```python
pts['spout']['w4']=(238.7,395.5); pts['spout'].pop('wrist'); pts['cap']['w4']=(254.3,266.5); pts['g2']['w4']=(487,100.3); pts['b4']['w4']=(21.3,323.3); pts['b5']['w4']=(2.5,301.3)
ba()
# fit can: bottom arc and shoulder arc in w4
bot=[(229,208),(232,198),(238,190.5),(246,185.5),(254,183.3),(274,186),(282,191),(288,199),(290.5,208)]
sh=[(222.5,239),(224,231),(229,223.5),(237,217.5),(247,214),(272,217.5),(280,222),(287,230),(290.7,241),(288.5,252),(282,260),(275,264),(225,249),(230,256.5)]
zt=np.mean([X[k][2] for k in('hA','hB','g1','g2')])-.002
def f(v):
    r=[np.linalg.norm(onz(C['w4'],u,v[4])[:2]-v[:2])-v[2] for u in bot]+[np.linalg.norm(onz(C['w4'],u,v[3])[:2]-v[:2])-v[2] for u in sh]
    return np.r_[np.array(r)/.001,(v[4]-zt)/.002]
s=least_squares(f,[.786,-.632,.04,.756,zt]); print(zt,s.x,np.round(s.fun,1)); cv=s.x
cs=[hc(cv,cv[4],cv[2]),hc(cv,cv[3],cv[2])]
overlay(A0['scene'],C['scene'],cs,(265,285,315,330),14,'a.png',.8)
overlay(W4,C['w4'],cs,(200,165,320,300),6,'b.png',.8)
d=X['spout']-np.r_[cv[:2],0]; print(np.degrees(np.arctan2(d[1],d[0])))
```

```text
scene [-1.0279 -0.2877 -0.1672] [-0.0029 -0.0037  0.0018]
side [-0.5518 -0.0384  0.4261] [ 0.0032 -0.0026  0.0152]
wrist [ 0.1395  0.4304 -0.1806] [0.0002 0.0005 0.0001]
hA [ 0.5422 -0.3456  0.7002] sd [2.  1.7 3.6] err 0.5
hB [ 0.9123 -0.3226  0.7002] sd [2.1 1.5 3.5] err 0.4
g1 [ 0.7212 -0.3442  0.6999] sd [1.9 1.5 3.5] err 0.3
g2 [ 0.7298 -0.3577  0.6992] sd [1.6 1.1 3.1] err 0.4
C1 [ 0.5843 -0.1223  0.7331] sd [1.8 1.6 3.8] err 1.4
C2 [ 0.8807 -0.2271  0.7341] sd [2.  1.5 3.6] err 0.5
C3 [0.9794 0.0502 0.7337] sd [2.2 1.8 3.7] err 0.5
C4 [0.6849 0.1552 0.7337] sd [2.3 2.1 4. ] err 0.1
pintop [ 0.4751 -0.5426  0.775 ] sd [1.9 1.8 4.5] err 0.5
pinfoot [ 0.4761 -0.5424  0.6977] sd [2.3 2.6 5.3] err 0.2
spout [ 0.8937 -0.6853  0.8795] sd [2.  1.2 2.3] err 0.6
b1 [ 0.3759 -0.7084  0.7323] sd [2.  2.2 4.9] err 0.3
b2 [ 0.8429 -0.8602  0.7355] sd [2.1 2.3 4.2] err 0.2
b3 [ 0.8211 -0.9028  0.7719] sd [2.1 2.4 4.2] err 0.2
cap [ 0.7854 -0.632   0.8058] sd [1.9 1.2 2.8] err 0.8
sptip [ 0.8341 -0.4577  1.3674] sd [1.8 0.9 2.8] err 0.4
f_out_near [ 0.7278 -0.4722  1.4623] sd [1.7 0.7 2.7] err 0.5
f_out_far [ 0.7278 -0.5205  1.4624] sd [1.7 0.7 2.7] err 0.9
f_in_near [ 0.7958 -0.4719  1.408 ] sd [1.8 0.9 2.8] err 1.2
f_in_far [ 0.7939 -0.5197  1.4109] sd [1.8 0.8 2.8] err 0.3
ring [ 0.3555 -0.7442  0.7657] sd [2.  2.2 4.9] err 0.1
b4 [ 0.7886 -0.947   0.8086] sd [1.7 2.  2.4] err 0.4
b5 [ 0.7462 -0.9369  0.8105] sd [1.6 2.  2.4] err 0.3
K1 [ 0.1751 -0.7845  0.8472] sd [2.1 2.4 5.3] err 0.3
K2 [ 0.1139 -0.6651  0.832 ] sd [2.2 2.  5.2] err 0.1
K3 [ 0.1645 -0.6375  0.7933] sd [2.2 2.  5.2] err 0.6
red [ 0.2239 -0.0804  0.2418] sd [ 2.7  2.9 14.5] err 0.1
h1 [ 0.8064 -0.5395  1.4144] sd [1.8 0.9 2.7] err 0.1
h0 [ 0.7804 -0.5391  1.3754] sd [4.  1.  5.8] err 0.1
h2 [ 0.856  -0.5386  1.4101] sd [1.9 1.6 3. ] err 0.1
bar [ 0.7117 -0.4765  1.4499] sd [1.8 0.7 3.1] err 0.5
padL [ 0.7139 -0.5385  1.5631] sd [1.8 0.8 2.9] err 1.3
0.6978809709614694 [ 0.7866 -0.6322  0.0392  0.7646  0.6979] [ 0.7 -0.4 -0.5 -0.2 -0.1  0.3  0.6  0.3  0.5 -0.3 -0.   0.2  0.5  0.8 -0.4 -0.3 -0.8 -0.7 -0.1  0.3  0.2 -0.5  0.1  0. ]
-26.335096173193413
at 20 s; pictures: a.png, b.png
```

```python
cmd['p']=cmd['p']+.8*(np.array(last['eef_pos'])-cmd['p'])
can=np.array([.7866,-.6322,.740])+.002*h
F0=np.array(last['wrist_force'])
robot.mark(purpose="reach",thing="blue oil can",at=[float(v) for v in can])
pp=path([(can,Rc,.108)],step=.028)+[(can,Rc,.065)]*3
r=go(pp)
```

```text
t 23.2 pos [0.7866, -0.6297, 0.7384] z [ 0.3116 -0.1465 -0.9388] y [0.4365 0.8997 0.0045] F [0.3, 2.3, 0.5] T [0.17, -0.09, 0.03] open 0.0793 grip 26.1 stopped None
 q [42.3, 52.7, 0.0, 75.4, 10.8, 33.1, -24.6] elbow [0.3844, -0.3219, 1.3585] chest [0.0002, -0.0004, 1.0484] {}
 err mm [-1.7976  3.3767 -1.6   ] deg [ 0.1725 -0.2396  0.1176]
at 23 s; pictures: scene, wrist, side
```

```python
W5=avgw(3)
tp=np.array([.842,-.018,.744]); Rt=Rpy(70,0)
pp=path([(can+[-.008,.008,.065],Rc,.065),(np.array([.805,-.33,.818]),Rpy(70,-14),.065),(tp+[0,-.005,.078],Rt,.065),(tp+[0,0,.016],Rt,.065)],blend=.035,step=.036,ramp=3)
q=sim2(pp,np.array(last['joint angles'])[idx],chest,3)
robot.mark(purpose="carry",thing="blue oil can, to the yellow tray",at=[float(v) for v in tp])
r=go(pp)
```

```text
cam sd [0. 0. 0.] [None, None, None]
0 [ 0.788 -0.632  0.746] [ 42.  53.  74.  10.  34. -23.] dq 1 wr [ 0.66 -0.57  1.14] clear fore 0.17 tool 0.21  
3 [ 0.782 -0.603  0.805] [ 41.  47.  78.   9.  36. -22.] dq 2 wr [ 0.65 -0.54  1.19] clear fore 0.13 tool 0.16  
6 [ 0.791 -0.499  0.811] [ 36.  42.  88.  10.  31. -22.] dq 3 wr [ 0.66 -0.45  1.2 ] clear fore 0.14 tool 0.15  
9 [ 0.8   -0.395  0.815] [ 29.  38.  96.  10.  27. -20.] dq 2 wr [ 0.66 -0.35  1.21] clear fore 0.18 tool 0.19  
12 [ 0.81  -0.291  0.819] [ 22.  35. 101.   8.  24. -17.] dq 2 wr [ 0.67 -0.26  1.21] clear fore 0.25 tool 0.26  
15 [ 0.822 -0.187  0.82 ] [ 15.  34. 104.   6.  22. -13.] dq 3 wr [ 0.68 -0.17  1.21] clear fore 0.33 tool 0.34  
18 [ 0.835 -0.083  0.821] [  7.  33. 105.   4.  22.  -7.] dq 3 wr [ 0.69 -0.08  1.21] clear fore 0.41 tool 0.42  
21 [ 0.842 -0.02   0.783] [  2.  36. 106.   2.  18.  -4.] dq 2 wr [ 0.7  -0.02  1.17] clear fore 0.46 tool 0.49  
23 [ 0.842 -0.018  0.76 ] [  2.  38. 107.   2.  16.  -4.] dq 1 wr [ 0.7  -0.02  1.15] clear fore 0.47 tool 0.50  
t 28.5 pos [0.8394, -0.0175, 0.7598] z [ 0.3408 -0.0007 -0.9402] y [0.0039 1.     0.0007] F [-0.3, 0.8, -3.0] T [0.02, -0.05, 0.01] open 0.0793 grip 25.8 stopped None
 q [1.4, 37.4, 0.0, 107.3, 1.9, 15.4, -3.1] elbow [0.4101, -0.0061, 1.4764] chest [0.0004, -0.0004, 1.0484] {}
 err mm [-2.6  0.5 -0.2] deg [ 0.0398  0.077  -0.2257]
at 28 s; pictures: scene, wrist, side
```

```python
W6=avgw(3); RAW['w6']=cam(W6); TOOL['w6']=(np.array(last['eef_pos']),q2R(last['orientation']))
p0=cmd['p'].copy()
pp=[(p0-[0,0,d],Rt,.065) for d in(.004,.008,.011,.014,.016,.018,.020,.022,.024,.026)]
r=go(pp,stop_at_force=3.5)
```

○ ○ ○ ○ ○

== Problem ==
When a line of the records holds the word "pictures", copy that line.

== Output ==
at 20 s; pictures: a.png, b.png
at 23 s; pictures: scene, wrist, side
at 28 s; pictures: scene, wrist, side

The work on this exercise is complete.